Evidence for mTOR pathway activation in the A+C-resistant mouse LUADs

To elucidate further the pathways that may account for resistance to A+C, we sequenced the EGFR transgene and Erbb2 from 23 resistant tumors. Similar to our observations in xenografts, we did not find mutations in these genes or in Pik3ca, Pik3cb and Kras (n=15, data not shown).
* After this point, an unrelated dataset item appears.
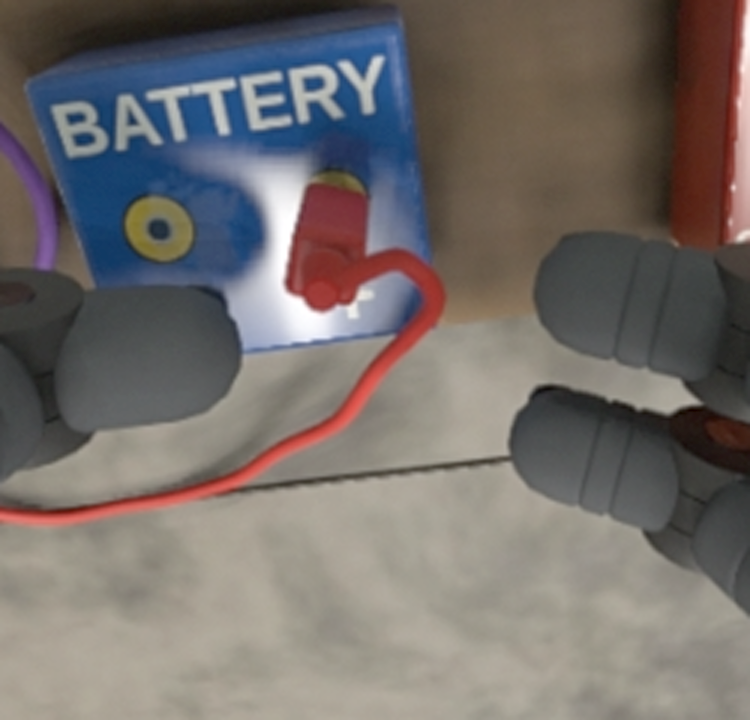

A+C-resistant mouse LUADs did not show copy number alterations in the EGFR transgene or in endogenous Egfr, Erbb2, Met and Igf1r (Figure S2C).
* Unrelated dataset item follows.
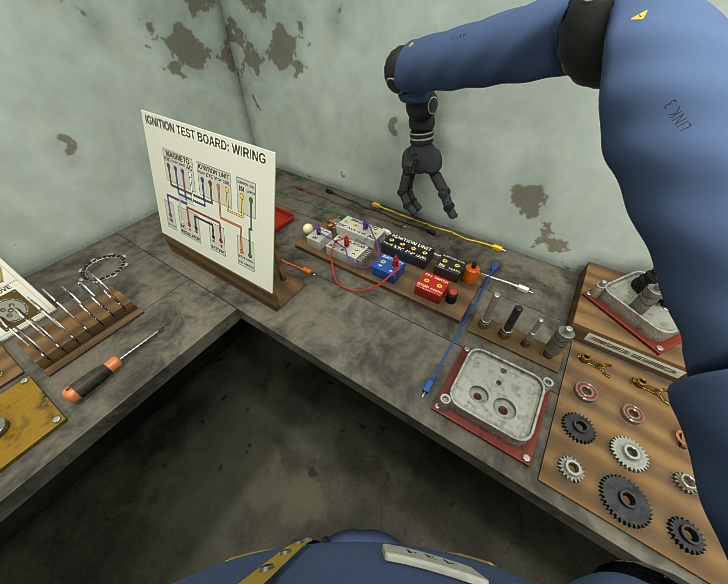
We then examined which signaling events might promote AR to A+C. As expected, we found that upon short-term (5 days) A+C treatment, phosphorylation of EGFR and Erbb2 were decreased. As a consequence reduced levels of phosphorylated Erk were observed, however Akt phosphorylation did not change (Figure 2D). Phosphorylation of EGFR was greatly reduced or completely abrogated in all of the resistant tumors, and phosphorylation of Akt was consistently higher than in untreated tumors, suggesting the presence of compensatory mechanisms of activation of the PI3K pathway in these tumors. Similarly, phosphorylation of Erbb2 was not restored to untreated levels in the A+C-resistant tumors. Similar to the xenografts discussed previously, A+C-resistant tumors consistently showed increased pS6, suggesting that increased activation of mTORC1 may play a role in AR to A+C (Figure 2C and 2D).

Mutations in mTOR signaling pathway genes are associated with resistance to A+C in human tumors

Consistent with the preclinical modeling, we found genetic evidence for potential activation of the mTOR signaling pathway in tumor samples from 2 (of 4 analyzed) separate patients with AR to A+C (Figure 3, Table 1 and Supplemental Information for patient details). Strikingly, the mutated tumor genes were not shared between the two patients, but they both converged on the mTOR pathway. In the first patient, targeted resequencing of 182 genes using the FoundationOne platform (Table 1 and Table S3) as well as WES revealed that the resected A+C-resistant tumor (Figure 3A and S3A) still harbored both the L858R and T790M mutations (frequencies of 0.38 of 1162 reads and 0.24 of 1279 reads, respectively in the FoundationOne Assay) (Jeselsohn et al., 2014). Unexpectedly, 2 additional mutations were found in NF2 (c.592C>T_p.R198* at frequency 0.15 of 631 reads and c.811-2A>T: splice at 0.13 frequency of 1168 reads). These two mutations were not detected in the 2006 tumor specimen, as assessed by deep amplicon-based resequencing (Table 1).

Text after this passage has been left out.